Shukla stressed the importance of senior management spending time overseas, to truly understand the fundamental changes that you will likely need to implement to appeal to the local market. Lee agreed, citing Shakr’s experiences in successfully building a local, passionate community around the company vision. Shakr has developed a cost effective video creation platform aimed at small businesses. Freelance designers are central to their continued growth, especially in new markets.

“Designers are key, so building a local designer community has been a key pillar in our market entry strategy. We’ve been able to build these overseas communities, by providing resources to get them started, but ultimately letting them lead the way.” Lee went on to explain that locals know what their market needs and have helped Shakr build local knowledge and networks. “We now have designer programs growing organically in several markets. Once we’ve helped them get set up on our platform and helped them secure a few initial clients, they’ve taken the opportunity and run with it.”

Properly Assess Internal Capabilities
Shukla explained that one of their biggest challenges has been finding the right local people to lead their market expansion. “We found it very hard to find the right hires in Indonesia, where finding people who will fit into the startup environment is really tough,” he explained.

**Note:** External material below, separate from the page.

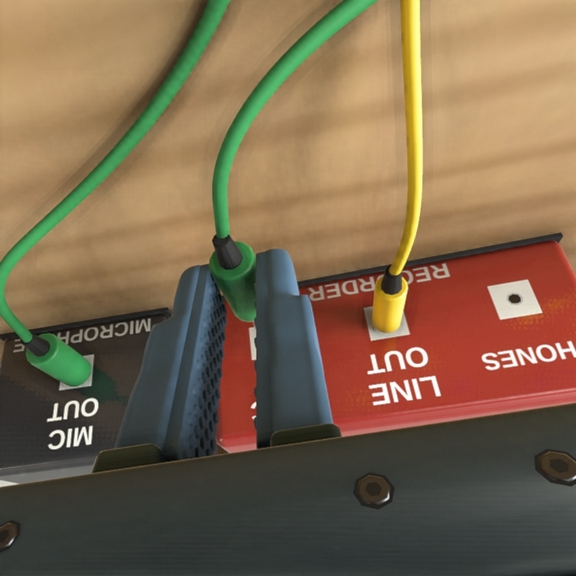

On a tight startup budget, companies still need to be very cautious of not stretching resources too thin. In the excitement of building big and building quickly startups often fall short on resources. “You have to assess your capabilities and if you don’t have the capacity, you might have to take a step back and until you have adequate internal resources,” said Lee.

“Sometimes the biggest mistake in entering a new market is letting setbacks cloud your vision. New market entry is tough and you need the patience and stamina to weather the storms.” With inadequate internal resources, whether human or financial, weathering these likely storms can become impossible.

Focus On the Right Things
It is vital to have a clear understanding of differences in a new market, compared to at home. Following from this, what is required for effective product localization and strategy. However, sometimes startups get bogged down in the differences and become blind to the opportunities presented by the similarities.

“The 80/20 rule applies here,” commented Eder. “We would use the same tools, metrics, processes and strategy to get the 80% and wait a year to localize the business model and marketing strategy to get the other 20%,” he explained.

As a startup trying to find your next opportunity for growth, sometimes you don’t have a choice but to try new market entry. You’re never going to be 100% sure, but a smart CEO, backed by the right team, can minimize risk. “Sometimes you just have to have that hunger to reach for what’s out there and grasp it, and if it’s there, it’s there,” Lee concluded.

Ultimately startups must try new things and take risks in order to flourish – that’s the nature of entrepreneurship. If you break the daunting project of new market entry into a rational step by step process, it’s much easier to see the whole picture and avoid failure. Start by gaining a thorough understanding of the new market, ensure that you have sufficient internal capabilities, and don’t be deterred by losing small battles along the way. As Drew Houston, CEO of Dropbox said, “Don’t worry about failure; you only have to be right once.”